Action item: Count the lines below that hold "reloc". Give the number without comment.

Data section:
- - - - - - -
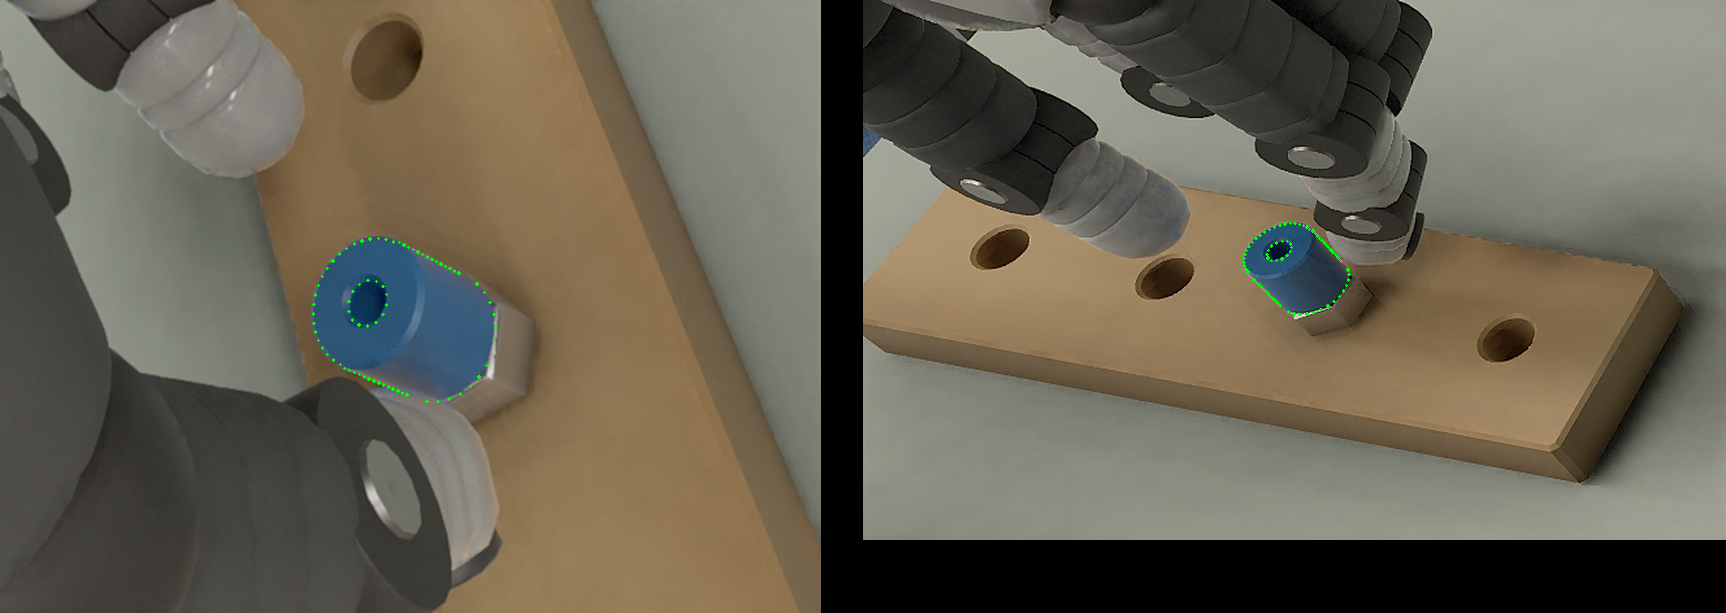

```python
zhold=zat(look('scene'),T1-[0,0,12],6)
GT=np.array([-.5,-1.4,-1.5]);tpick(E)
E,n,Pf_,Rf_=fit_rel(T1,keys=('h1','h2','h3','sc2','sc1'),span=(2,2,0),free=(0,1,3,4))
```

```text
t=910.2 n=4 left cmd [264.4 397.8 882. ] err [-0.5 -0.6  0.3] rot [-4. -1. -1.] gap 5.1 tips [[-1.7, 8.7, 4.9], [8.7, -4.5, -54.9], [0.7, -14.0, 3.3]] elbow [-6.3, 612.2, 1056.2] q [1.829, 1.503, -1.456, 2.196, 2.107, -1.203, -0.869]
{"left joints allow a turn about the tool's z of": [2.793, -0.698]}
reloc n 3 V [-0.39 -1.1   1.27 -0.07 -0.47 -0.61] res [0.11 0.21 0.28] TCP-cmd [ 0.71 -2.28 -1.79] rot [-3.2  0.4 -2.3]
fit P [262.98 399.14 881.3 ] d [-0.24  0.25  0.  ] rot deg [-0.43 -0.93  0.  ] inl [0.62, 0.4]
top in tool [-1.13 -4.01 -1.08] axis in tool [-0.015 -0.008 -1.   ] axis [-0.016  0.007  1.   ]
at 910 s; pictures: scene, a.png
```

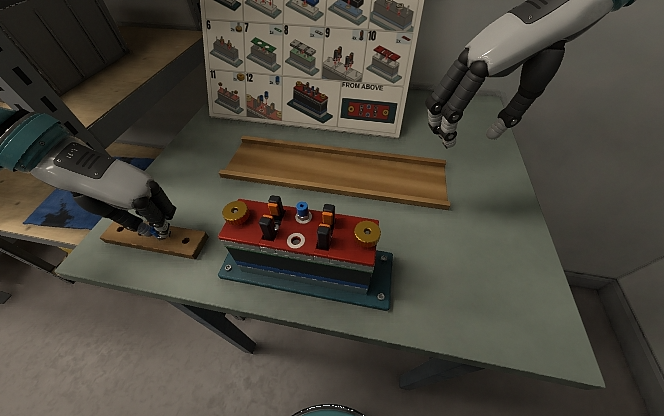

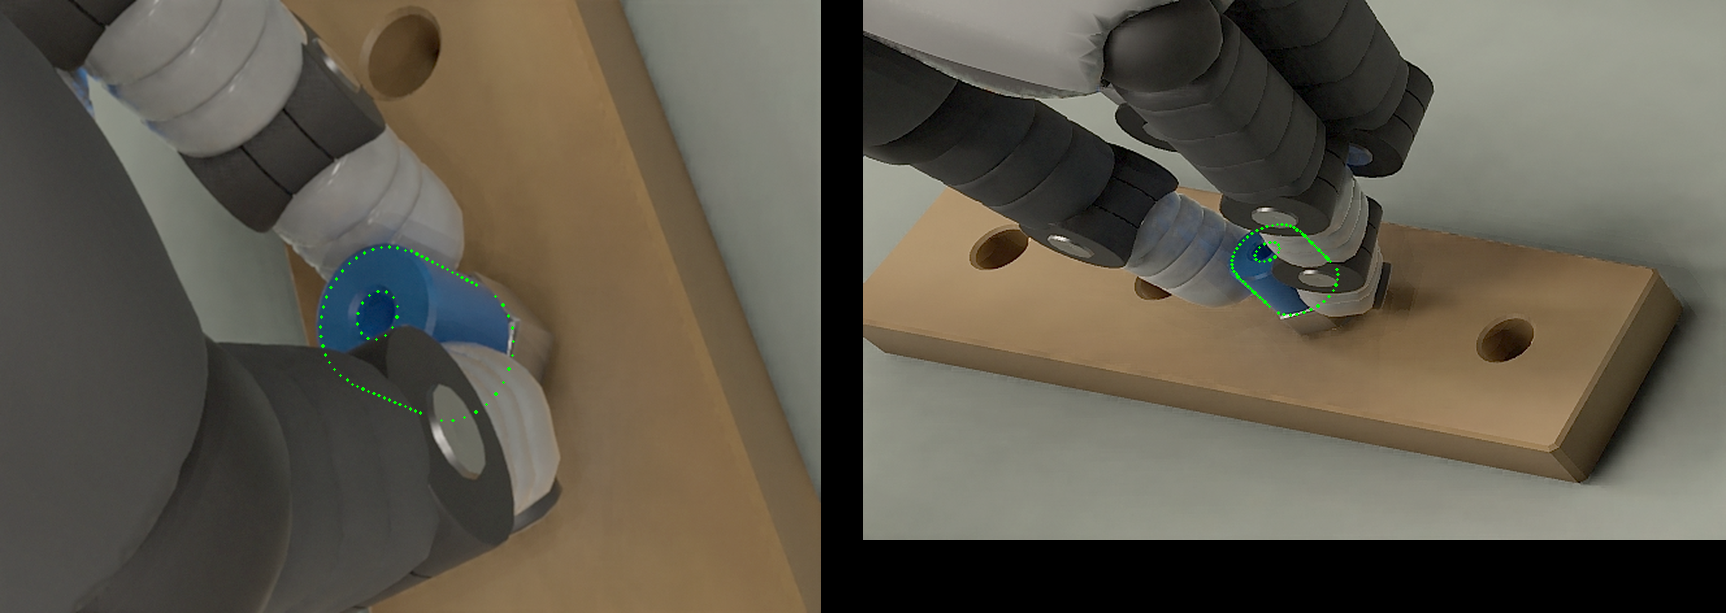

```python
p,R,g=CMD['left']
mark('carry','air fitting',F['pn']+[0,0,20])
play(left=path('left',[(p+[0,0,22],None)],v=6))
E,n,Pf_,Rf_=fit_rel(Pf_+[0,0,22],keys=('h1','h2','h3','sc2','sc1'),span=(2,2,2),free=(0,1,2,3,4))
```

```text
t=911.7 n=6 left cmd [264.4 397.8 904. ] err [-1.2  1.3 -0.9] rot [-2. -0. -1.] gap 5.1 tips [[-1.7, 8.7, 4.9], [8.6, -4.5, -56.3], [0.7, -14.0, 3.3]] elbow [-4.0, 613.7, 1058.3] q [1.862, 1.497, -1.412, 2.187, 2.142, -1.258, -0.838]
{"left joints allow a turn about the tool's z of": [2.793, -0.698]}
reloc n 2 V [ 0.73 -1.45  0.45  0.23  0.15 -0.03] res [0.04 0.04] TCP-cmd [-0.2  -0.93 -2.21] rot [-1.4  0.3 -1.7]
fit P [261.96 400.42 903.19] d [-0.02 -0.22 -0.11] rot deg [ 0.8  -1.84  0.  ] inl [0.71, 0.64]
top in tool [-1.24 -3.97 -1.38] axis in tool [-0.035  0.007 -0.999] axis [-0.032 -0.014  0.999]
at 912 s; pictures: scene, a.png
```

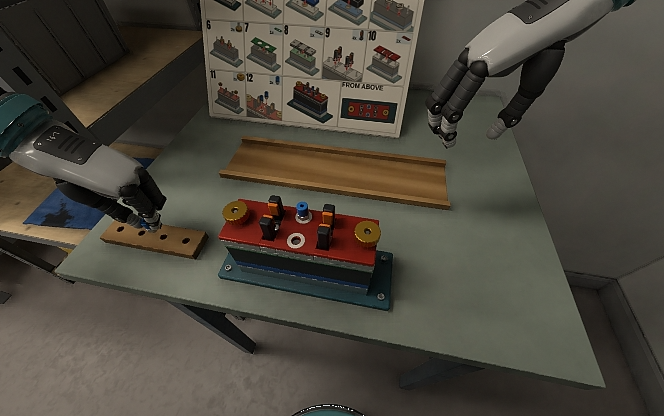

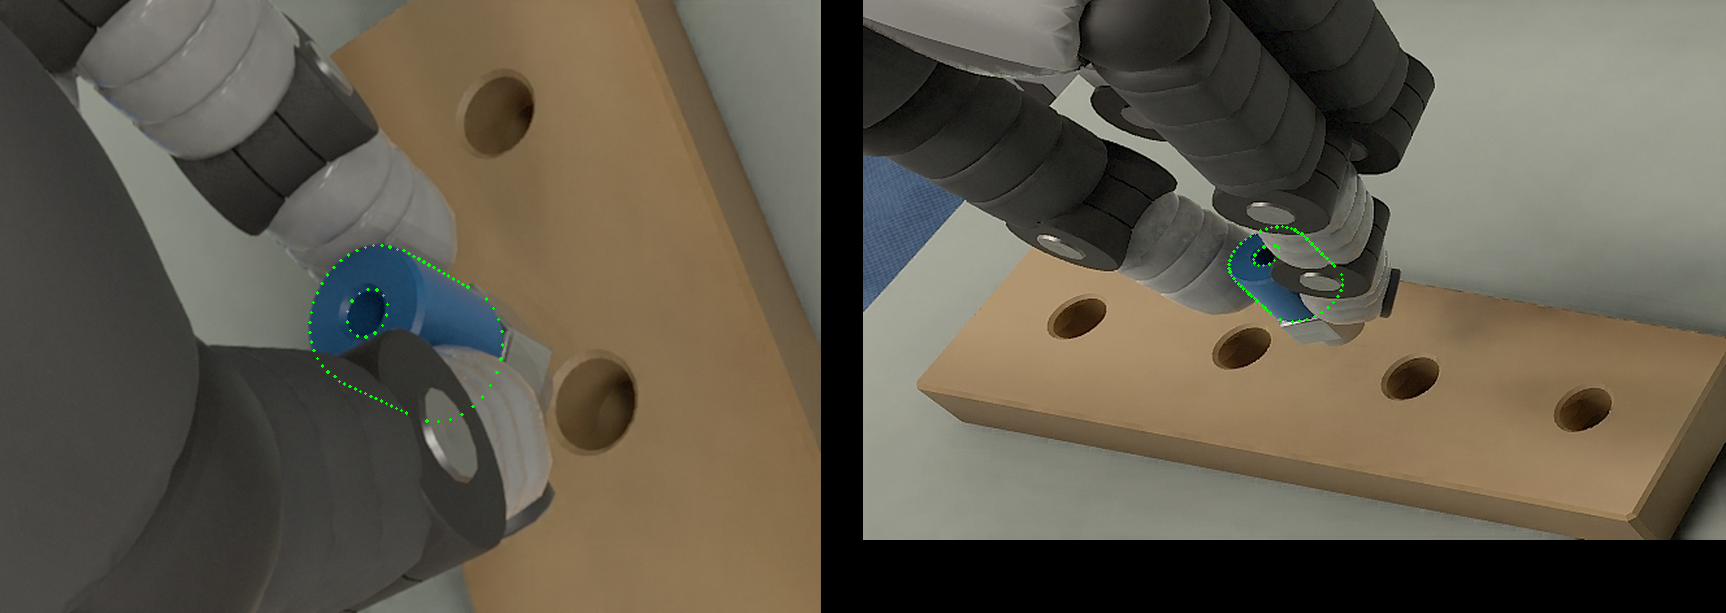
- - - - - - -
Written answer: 2